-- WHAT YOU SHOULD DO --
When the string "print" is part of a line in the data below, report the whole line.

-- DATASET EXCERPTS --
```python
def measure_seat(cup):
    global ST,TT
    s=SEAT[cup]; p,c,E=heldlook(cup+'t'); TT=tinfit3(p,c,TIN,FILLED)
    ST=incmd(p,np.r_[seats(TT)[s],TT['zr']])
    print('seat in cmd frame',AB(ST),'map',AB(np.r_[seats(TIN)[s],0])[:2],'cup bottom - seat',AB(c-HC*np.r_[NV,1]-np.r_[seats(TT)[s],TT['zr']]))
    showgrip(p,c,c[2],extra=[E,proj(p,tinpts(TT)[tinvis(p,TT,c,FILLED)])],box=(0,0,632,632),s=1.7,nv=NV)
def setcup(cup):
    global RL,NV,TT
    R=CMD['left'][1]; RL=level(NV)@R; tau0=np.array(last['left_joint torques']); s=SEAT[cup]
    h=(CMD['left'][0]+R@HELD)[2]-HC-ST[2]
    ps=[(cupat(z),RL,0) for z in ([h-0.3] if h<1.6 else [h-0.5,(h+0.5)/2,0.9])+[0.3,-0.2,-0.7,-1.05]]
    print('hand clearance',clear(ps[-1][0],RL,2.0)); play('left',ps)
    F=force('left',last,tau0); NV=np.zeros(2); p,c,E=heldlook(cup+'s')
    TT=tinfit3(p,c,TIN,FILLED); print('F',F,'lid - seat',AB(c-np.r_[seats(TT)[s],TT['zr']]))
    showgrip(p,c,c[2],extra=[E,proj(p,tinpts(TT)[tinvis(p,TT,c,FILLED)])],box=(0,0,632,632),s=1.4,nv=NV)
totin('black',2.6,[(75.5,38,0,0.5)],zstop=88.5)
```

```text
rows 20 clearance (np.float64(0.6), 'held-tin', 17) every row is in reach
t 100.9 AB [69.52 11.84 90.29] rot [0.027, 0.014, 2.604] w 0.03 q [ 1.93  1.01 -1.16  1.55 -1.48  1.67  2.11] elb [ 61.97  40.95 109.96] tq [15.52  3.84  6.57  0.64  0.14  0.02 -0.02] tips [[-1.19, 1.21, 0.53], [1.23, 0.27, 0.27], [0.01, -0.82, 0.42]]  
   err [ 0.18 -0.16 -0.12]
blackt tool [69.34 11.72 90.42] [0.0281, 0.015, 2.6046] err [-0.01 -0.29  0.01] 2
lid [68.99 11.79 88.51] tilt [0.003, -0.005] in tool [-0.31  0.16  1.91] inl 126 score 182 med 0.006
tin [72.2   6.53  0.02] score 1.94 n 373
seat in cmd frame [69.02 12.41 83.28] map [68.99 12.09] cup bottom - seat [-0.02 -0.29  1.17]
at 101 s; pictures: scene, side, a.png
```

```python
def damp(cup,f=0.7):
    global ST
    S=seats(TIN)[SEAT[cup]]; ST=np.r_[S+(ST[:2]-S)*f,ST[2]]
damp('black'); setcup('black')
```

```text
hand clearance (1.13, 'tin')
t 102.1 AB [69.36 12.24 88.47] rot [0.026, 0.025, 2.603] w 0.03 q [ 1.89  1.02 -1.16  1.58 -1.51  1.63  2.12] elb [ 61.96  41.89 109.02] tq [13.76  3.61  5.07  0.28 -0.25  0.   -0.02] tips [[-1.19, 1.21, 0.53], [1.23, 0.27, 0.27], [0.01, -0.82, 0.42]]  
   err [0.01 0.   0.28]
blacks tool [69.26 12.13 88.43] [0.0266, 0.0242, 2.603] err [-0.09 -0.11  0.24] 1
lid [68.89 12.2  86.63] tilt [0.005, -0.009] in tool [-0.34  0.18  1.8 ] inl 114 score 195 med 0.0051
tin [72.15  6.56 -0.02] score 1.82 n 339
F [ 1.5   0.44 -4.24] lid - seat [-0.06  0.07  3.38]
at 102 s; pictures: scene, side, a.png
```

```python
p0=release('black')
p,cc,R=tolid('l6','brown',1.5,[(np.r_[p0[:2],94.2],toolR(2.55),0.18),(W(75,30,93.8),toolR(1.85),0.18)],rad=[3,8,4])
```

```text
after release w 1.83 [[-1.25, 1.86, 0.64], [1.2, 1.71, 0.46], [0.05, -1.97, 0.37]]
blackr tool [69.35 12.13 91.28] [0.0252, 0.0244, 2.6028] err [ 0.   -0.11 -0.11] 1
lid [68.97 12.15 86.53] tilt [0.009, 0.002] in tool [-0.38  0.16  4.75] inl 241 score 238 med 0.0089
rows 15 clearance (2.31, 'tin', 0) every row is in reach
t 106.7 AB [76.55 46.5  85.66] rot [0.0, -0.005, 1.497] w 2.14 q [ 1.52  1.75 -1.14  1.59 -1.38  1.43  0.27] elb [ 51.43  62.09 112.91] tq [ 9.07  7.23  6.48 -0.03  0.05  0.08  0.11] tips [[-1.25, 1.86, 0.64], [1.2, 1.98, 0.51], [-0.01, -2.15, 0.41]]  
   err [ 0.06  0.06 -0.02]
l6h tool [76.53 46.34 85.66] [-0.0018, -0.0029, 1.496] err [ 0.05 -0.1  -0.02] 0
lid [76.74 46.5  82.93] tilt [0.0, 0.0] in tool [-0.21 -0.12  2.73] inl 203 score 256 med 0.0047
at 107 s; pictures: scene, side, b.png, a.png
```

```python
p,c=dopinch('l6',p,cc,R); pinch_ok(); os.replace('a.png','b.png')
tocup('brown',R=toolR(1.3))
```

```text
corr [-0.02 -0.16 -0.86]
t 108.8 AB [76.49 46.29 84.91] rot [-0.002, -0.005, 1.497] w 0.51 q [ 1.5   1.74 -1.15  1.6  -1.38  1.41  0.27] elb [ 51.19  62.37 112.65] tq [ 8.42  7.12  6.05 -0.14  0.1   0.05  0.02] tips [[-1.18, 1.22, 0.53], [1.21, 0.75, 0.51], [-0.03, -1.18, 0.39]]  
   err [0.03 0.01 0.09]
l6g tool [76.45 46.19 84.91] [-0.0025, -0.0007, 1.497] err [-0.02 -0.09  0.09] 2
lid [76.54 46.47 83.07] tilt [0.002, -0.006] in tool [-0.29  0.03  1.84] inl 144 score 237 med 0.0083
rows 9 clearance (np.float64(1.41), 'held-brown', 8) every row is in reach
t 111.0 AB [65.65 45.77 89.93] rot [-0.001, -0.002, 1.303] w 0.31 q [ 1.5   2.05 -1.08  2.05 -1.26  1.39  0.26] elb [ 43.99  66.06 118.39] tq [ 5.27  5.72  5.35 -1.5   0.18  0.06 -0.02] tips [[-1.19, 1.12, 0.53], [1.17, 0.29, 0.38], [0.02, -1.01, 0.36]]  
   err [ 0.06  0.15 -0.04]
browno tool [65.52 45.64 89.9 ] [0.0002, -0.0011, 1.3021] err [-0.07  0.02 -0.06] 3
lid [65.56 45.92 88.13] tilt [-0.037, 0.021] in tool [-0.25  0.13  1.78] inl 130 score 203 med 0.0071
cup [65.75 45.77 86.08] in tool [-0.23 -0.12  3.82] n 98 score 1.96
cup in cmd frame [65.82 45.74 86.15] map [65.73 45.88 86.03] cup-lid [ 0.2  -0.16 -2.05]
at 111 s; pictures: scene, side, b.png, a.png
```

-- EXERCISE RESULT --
    print('seat in cmd frame',AB(ST),'map',AB(np.r_[seats(TIN)[s],0])[:2],'cup bottom - seat',AB(c-HC*np.r_[NV,1]-np.r_[seats(TT)[s],TT['zr']]))
    print('hand clearance',clear(ps[-1][0],RL,2.0)); play('left',ps)
    TT=tinfit3(p,c,TIN,FILLED); print('F',F,'lid - seat',AB(c-np.r_[seats(TT)[s],TT['zr']]))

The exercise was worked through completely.